Bu tip metal konserlerinde sahne önü uygulamasına karşı olan bir dinleyiciyim. Özellikle de grupla tanışma gibi ekstraları olmayan sahne önü bileti uygulamasının hiçbir şey ifade etmediğini bir kez daha gördük. Rock Republic’teki Slayer konserinde olduğu gibi, Cannibal Corpse konserinde de bu demirler yıkıldı. Zaten dinleyiciler çok sevdikleri gruplar çalarken crowd surf veya benzer şekillerde sahne önündeki alana rahatça geçebiliyor. Obituary’de hiçbir güç oraya atlamamı engelleyemezdi. Stadyum konserleri haricinde bu uygulamanın gözden geçirilmesi gerektiğini düşünüyorum.
Festival için seçilen alan kötüydü. Çok az bilet satılması sayesinde kurtardı. Neden bu kadar az bilet satıldığını bilmiyorum ama Sonisphere’ın bunda etkisi olduğu muhakkak. Eğer bu grupların çekeceği tahmin edilen seyirci o alanda olsaydı hem çadırları nereye sığdıracakları, hem de o kadar insanı nasıl barındıracakları sorusu akılları kurcaladı. Çadırda kalmadığım için fazla yorum yapamayacağım ama üç gün duş almasaydım o kadar kafa salladıktan sonra dolaşan saçlarımı kestirmem gerekirdi herhalde.
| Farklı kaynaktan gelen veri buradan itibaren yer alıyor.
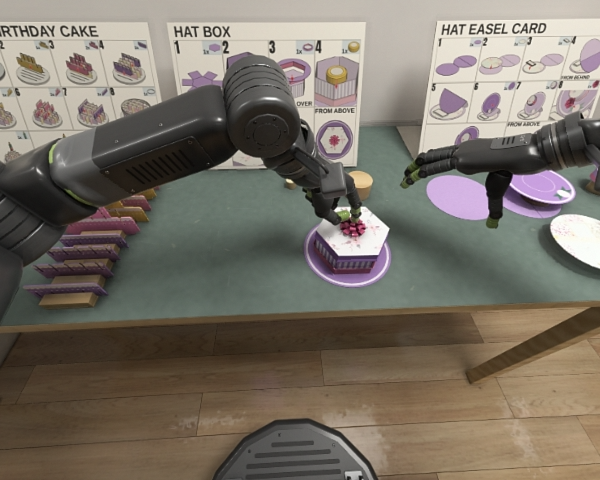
Benim muhatap olduğum güvenlik görevlileri gayet iyiydi. Hem işlerini yaptılar hem de saygılı davrandılar. Görmediğim aksilikler olmuşsa yorumlara eklenebilir tabii ki.
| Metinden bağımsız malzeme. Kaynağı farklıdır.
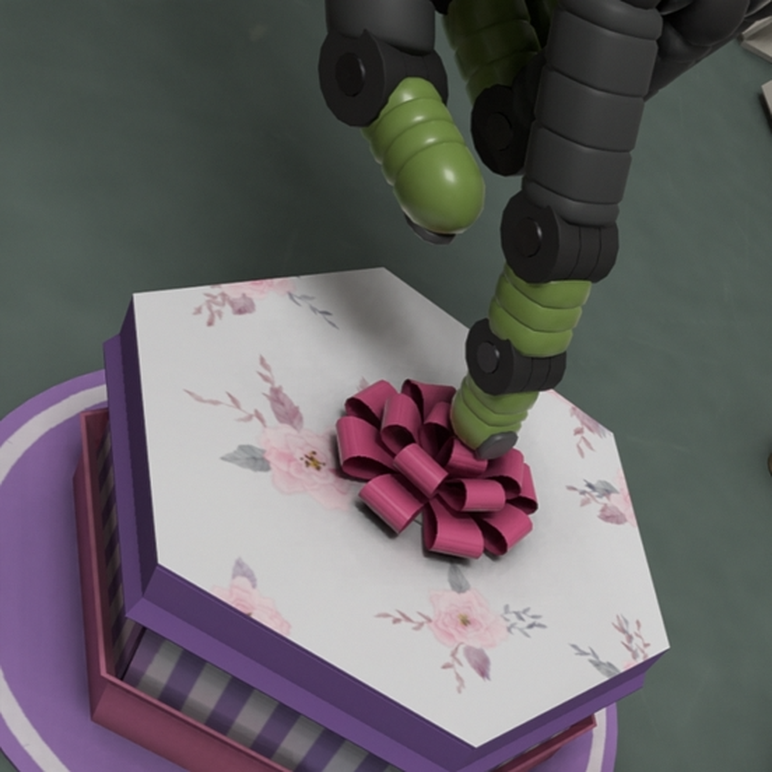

Festival alanında sağlık çadırı, ambulans veya bunlara benzer şeyler göremedim. Var idiyse bu da yorumlara eklenebilir.

Ses düzeni yeterliydi. İlk gün çok parlak olmasa da sonraki günlerde iyileştirmeler yapıldı. Ancak sahnenin iki yanında asılı kabinlerin seyirciye dönük olması gerekmiyor muydu sanki? Overkill esnasında tuvalete gittim, kabinler o tarafa yönelik olduğu için ortalarda aldığımdan daha iyi bir ses duyuyordum mesela. Doğrusunu bilen aydınlatsın.

Güzide Arslaner
Görmeyi en çok istediğim gruplar Amorphis, Entombed, Heaven Shall Burn ve tabii ki Korpikciklerdi. Heaven Shal Burn’ü kısmen izleyebilmiş olsam da beklediğim tüm gruplardan umduğum tadı alabildim. Daha önce dinlemediğim ve mercek altına alacağım grup ise Evergrey olacak.
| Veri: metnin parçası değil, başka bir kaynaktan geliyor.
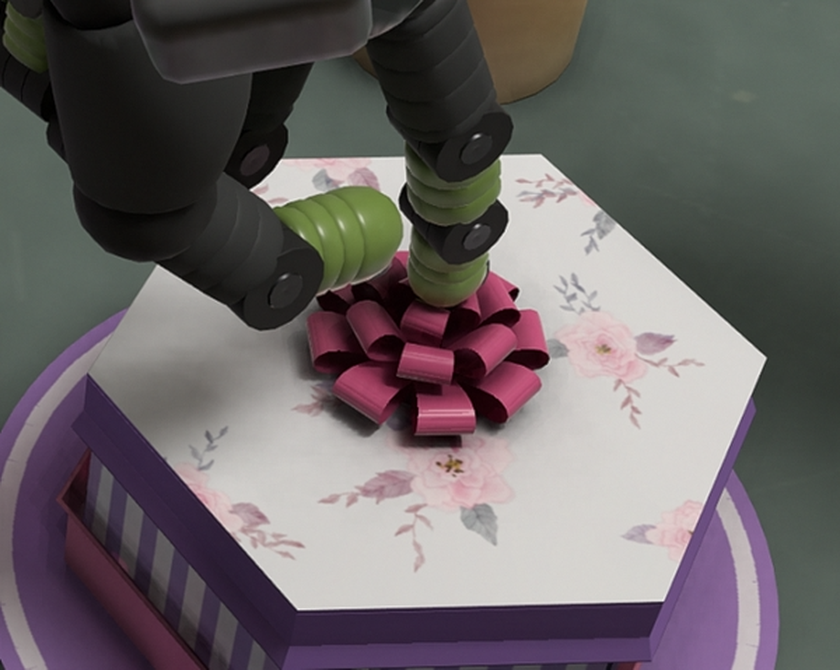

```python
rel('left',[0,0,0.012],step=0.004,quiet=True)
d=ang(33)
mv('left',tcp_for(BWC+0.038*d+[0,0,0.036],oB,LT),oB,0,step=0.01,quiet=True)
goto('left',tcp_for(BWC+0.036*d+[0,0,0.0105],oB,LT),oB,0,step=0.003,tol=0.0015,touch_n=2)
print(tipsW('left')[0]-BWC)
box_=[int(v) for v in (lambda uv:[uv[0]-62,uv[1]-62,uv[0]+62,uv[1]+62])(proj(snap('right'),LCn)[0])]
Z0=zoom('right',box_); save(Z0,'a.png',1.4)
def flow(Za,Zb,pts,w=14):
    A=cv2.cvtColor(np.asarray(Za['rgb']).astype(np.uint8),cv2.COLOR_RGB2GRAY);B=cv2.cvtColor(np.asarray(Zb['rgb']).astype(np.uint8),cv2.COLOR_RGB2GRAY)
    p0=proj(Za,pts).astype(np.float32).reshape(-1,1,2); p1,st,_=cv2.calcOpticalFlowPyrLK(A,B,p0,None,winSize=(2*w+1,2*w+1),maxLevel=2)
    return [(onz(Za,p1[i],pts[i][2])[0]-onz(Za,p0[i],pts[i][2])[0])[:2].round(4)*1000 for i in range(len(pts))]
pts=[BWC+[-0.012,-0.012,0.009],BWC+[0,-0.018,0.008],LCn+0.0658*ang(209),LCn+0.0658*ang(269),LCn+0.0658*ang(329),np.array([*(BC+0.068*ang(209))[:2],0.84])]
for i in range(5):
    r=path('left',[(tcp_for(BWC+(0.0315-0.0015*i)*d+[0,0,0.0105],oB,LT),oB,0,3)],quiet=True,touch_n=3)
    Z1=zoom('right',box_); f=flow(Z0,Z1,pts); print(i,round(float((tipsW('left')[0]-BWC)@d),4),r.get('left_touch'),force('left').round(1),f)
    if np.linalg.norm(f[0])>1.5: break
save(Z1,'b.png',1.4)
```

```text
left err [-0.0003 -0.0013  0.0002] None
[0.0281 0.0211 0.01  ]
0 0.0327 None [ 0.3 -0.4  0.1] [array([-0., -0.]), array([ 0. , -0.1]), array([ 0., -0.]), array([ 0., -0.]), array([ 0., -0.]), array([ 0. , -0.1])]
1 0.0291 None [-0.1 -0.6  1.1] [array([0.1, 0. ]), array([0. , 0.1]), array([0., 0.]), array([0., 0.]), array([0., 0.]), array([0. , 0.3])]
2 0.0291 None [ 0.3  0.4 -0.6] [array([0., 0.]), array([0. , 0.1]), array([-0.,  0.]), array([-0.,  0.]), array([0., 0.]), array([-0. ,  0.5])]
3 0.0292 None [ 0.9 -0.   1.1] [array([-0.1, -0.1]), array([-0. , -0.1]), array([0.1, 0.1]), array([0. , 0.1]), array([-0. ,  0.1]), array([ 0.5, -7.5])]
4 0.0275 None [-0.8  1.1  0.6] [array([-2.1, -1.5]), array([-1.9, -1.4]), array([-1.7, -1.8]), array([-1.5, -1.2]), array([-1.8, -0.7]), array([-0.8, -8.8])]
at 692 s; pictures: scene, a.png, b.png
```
Çeşitlilik itibariyle canadian pharmacy online cialis festivalin emsallerine nazaran ileride olduğunu düşünüyorum. Bu çizginin geliştirilmesi, dinleyicinin beklentisinin doyurulması ve grupların dikkatinin çekilmesinde ciddi pay sahibi olacaktır. Teknik açıdansa kusursuzluktan uzak olduğu söylenebilir, ancak konserler esnasında (ne yazık ki) olağan aksaklıklar haricinde kabul edilemez herhangi bir fiyaskoya tanık olmadım. Düzenleyen şirketin organizasyon öncesinde ve esnasında tat kaçıran ciddi disiplinsizlikleri söz konusuydu, fakat bunların tekrarlanmamasını ve telafi edilmesi için girişimde bulunulmasını ümit ederek olumlu yanlarını hatırlamaya çalışacağım.

—————————

pasifagresif olarak festivalde emeği geçenlere teşekkür ediyoruz. Yazıdaki fotoğraflar, videolar ve festival sırasındaki yardımları ve muhabbetleri için de zafer’e, özgür’e, like fire’a, caksu’ya, jokernthiefmother’a, Bahadır Sarp’a, Cemre Kadelaryn’e, Deon’a, Onur Altınay’a, önder’e, dullunger’a, hen’e, Enver Yılmaz’a ve muhtemelen adını, nick’ini unuttuğumuz diğer arkadaşlara teşekkür ederiz.

EXODUS yeni albümünden üç şarkıya klip çektiğini ve üçünün de aşşşırı iyi olduğunu açıkladı
Bursalı hard rock grubu KARAMESAİ yeni şarkılarını sundu
Pasif Agresif, bir Wordpress marifetidir.